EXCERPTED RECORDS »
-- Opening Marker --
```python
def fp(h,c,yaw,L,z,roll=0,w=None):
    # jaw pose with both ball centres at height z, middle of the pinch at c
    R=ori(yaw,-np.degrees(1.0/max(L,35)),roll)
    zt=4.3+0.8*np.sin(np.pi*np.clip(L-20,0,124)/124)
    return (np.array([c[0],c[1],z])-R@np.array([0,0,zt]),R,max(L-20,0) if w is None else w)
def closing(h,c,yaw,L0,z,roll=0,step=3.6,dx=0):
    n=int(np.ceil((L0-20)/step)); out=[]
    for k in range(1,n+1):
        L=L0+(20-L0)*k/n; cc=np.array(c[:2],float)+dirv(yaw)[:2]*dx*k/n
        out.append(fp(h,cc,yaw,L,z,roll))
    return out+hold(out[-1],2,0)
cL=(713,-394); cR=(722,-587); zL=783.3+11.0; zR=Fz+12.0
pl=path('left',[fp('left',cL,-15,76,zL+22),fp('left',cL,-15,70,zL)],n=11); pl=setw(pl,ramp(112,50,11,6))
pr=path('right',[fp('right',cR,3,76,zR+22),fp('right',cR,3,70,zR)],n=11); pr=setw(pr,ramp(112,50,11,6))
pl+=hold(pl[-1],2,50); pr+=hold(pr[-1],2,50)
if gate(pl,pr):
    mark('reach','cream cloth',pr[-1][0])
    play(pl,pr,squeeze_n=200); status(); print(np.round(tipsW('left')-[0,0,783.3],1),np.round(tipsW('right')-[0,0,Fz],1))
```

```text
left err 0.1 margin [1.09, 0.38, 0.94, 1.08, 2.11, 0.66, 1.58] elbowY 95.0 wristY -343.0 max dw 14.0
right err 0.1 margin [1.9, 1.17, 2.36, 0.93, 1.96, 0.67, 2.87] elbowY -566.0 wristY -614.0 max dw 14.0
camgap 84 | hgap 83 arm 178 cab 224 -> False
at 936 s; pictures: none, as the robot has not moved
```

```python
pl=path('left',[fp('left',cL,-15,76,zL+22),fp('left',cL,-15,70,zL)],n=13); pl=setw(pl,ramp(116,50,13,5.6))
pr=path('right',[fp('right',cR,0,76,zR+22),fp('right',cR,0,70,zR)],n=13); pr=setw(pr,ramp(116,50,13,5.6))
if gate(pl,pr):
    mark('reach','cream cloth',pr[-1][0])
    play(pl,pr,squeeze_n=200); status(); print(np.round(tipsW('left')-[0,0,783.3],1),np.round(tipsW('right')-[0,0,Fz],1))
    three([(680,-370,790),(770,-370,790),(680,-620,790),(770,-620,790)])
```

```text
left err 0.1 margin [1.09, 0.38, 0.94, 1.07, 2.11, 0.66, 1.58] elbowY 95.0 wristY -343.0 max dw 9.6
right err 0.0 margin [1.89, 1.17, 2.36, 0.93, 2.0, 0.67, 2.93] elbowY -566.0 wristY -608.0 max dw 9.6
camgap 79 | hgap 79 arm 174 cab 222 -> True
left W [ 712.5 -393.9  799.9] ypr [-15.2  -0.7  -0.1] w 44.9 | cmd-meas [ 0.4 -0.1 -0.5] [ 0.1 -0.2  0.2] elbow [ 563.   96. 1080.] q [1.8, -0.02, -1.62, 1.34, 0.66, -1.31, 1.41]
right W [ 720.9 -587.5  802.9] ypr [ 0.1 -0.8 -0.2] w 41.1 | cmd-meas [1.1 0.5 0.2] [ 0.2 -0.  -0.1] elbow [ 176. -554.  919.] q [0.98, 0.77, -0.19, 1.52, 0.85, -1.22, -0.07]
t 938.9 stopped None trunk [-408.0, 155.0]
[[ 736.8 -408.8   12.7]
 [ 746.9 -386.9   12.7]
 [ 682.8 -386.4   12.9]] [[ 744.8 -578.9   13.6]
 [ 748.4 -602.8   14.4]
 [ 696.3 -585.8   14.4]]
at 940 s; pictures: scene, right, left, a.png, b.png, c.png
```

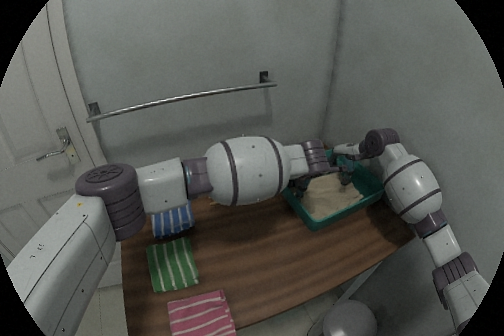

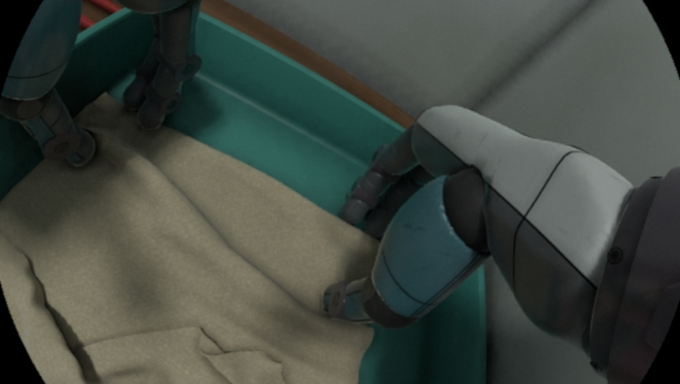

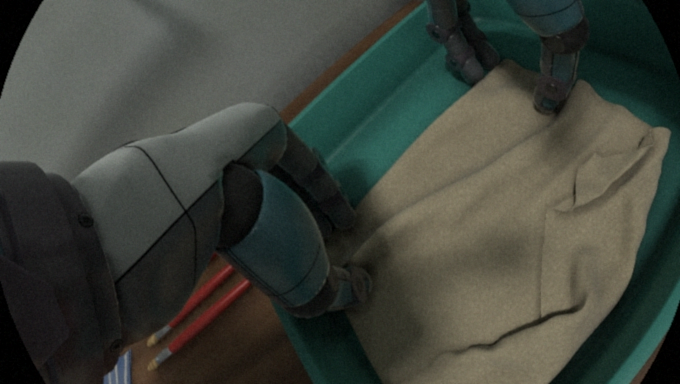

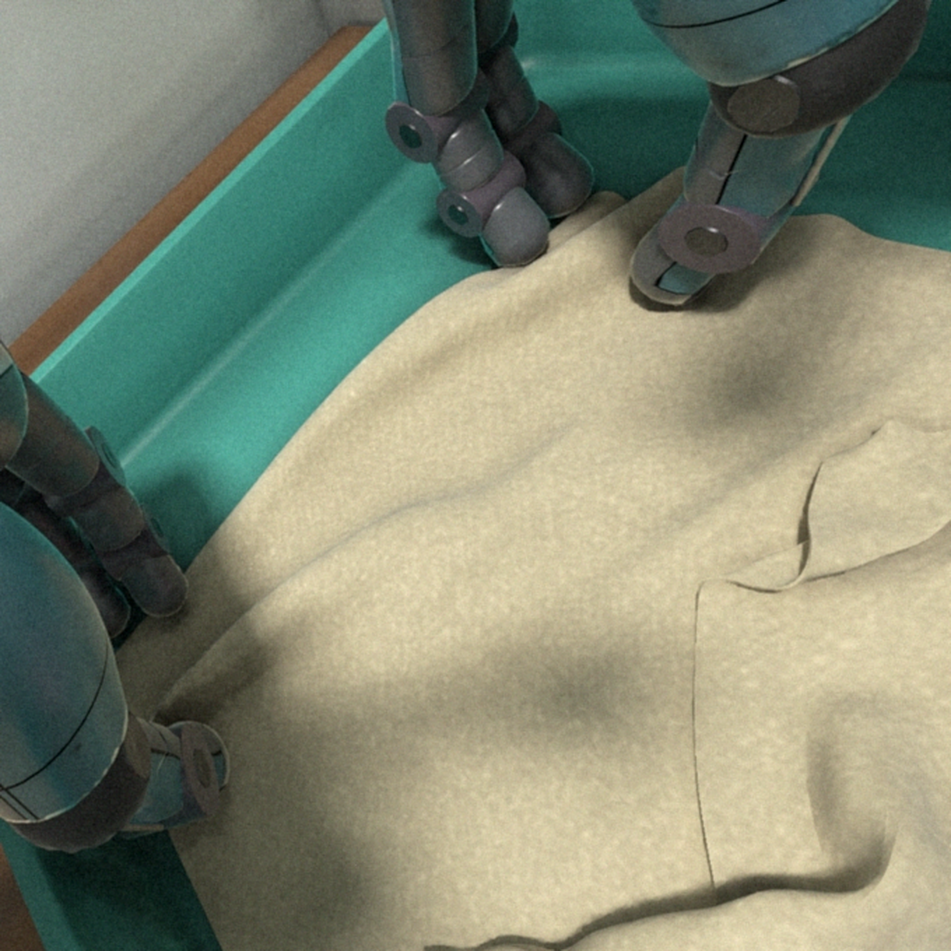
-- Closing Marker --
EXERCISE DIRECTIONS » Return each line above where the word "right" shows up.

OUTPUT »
pr=path('right',[fp('right',cR,3,76,zR+22),fp('right',cR,3,70,zR)],n=11); pr=setw(pr,ramp(112,50,11,6))
    play(pl,pr,squeeze_n=200); status(); print(np.round(tipsW('left')-[0,0,783.3],1),np.round(tipsW('right')-[0,0,Fz],1))
right err 0.1 margin [1.9, 1.17, 2.36, 0.93, 1.96, 0.67, 2.87] elbowY -566.0 wristY -614.0 max dw 14.0
pr=path('right',[fp('right',cR,0,76,zR+22),fp('right',cR,0,70,zR)],n=13); pr=setw(pr,ramp(116,50,13,5.6))
    play(pl,pr,squeeze_n=200); status(); print(np.round(tipsW('left')-[0,0,783.3],1),np.round(tipsW('right')-[0,0,Fz],1))
right err 0.0 margin [1.89, 1.17, 2.36, 0.93, 2.0, 0.67, 2.93] elbowY -566.0 wristY -608.0 max dw 9.6
right W [ 720.9 -587.5  802.9] ypr [ 0.1 -0.8 -0.2] w 41.1 | cmd-meas [1.1 0.5 0.2] [ 0.2 -0.  -0.1] elbow [ 176. -554.  919.] q [0.98, 0.77, -0.19, 1.52, 0.85, -1.22, -0.07]
at 940 s; pictures: scene, right, left, a.png, b.png, c.png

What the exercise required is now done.